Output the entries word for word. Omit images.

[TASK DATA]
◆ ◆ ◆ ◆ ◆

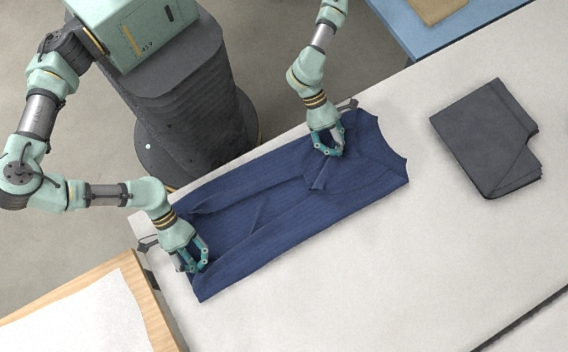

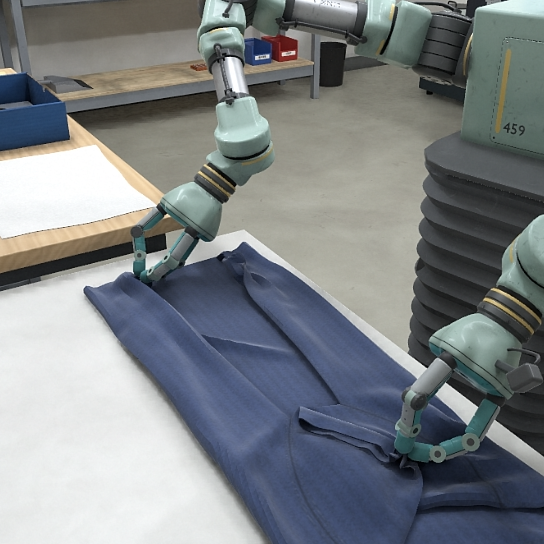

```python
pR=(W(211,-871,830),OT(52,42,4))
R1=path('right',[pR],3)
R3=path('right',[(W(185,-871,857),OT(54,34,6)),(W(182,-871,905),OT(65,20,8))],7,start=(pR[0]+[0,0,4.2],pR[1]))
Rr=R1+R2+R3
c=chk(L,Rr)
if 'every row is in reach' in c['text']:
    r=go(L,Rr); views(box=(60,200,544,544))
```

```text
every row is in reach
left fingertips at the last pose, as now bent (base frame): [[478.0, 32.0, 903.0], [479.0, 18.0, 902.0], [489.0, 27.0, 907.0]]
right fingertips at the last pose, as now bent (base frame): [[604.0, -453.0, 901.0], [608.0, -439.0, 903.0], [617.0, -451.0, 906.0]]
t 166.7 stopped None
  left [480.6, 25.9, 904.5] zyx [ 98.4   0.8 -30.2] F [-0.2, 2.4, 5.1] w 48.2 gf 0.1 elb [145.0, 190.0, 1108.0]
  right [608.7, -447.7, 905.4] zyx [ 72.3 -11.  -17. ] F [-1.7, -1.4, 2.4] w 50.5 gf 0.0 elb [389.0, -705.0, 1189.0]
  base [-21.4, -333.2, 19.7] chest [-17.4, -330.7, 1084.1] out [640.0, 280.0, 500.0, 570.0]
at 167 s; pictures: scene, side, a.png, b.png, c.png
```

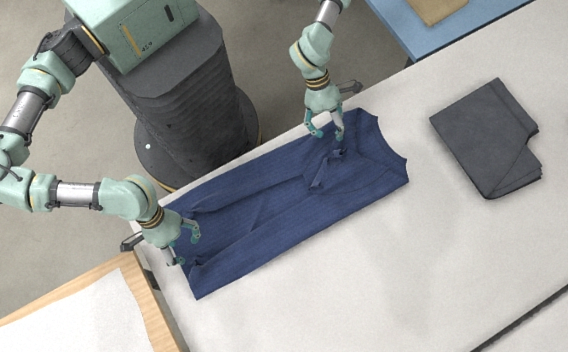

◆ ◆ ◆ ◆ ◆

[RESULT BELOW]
```python
pR=(W(211,-871,830),OT(52,42,4))
R1=path('right',[pR],3)
R3=path('right',[(W(185,-871,857),OT(54,34,6)),(W(182,-871,905),OT(65,20,8))],7,start=(pR[0]+[0,0,4.2],pR[1]))
Rr=R1+R2+R3
c=chk(L,Rr)
if 'every row is in reach' in c['text']:
    r=go(L,Rr); views(box=(60,200,544,544))
```

```text
every row is in reach
left fingertips at the last pose, as now bent (base frame): [[478.0, 32.0, 903.0], [479.0, 18.0, 902.0], [489.0, 27.0, 907.0]]
right fingertips at the last pose, as now bent (base frame): [[604.0, -453.0, 901.0], [608.0, -439.0, 903.0], [617.0, -451.0, 906.0]]
t 166.7 stopped None
  left [480.6, 25.9, 904.5] zyx [ 98.4   0.8 -30.2] F [-0.2, 2.4, 5.1] w 48.2 gf 0.1 elb [145.0, 190.0, 1108.0]
  right [608.7, -447.7, 905.4] zyx [ 72.3 -11.  -17. ] F [-1.7, -1.4, 2.4] w 50.5 gf 0.0 elb [389.0, -705.0, 1189.0]
  base [-21.4, -333.2, 19.7] chest [-17.4, -330.7, 1084.1] out [640.0, 280.0, 500.0, 570.0]
at 167 s; pictures: scene, side, a.png, b.png, c.png
```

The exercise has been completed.